Running ducted AC into the box to keep temps between 65 & 78.

I had a cool mist humidifier, but it lasted about 4 days. I keep several open containers of water in the box to boost humidity.

Bulb Info:
Two 400 W MH and One CFL
Will switch over to HPS bulbs during flower cycle.
They are approx. 28” – 30” from the rockwool surface.
No dimming that I am aware of. But does have a LCD interface to program light and feed times. Light can be controlled separately. … i.e. I can control the M/H time separate from CFL time.

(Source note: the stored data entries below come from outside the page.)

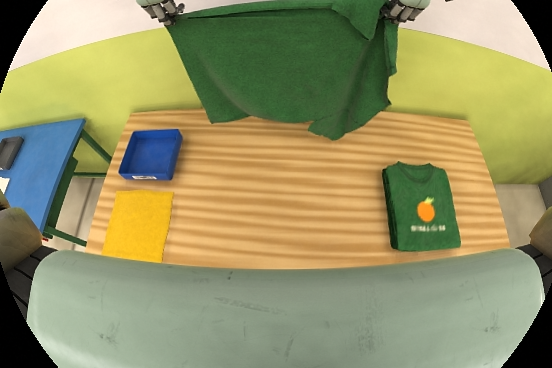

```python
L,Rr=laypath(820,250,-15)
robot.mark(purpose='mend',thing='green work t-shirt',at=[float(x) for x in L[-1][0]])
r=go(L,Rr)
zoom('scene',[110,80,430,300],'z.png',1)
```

I currently run the lights from 1700 to 1100 (overnight)… due to high temps. But temps are controllable with CFL light (all day).
Will switch to 24/7 … but will have to modulate M/H lights to maintain acceptable temp.

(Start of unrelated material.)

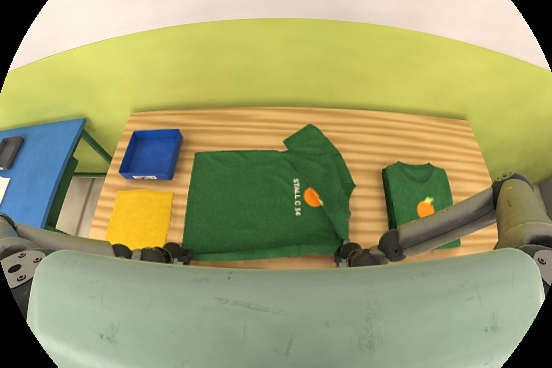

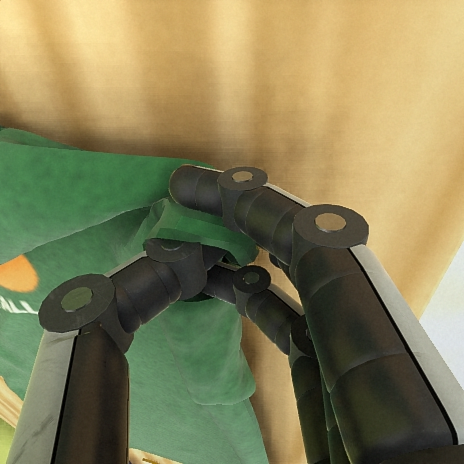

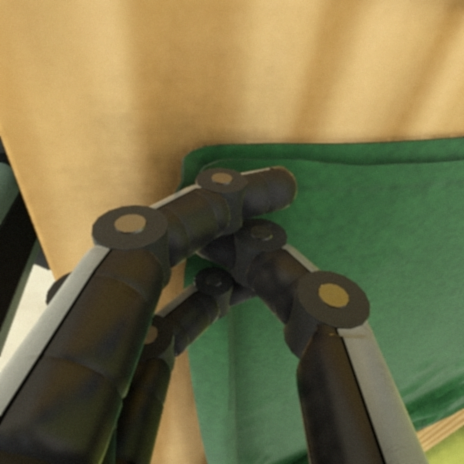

I use Advance Nutrition Nutrients ( cam with the box ) for now… but am aware of the marathon thread on cheaper nutes … “Jacks”.. by Peters… I believe?... Will swap over when I run out of this high priced “electric Kool-Aid”.

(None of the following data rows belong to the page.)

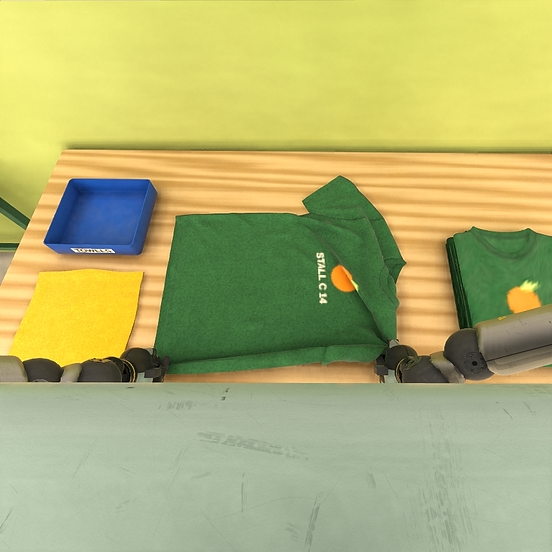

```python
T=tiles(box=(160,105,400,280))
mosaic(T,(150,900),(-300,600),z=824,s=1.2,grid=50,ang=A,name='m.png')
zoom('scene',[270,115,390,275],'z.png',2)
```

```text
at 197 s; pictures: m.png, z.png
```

I am currently running first week nutes per the recipe in the nute book for this machine…. I’m sure everything is tunable, but this is my first run, so I am trying to stay as close to the book as possible. Will swap over to 2nd week veg nutes tomorrow.

1st Week Nutes:
100 PPM

2nd Week Nutes:
200 PPM

See feeding schedule attached.
It’s been 24 days since they popped out of the rockwool




image.tiff

image.tiff
 
ttystikk

ttystikk

6,892
313
Nice setup, and complete, turn key. Dig that, even if I'm an avowed DIY guy in my grow op.

Buy another swamp cooler- and yes, get a swamp cooler. How does the air circulate through the cabinet? If you humidified the room the cabinet's in, would it make a difference inside?
 
TALLDOG

TALLDOG

77
8
I'm sure it would make some diff... would need to duct it into the cabinet.... I live in a very humid region... not uncommon to have humidity levels close to 100%. If I limit my MH lights to 8 - 12 hrs a day... I think my levels should be better. Do I really have a low humidity problem if it stays between 38 and 70%? Having a swamp cooler here is like having a swamp cooler in the swamp... which is just down the road. Complete w/ alligators and mosquitoes.
 
TALLDOG

TALLDOG

77
8
air circulation is accomplished via the two fans in the photo of the box... lower fan is intake and upper fan is exhaust.... I keep a small fan inside to keep em' swaying...
 
ttystikk

ttystikk

6,892
313
So the bottom line on climate control INSIDE the box is to control temps and humidity in the room OUTSIDE the box. Now that we know where to start thinking... LOL

Seriously, seal the room the cabinet is in if possible. Augment CO² in the room, get it a bit cold and too damp. Then, when the cabinet pulls air from this cold damp room, it will warm and dry to the correct readings.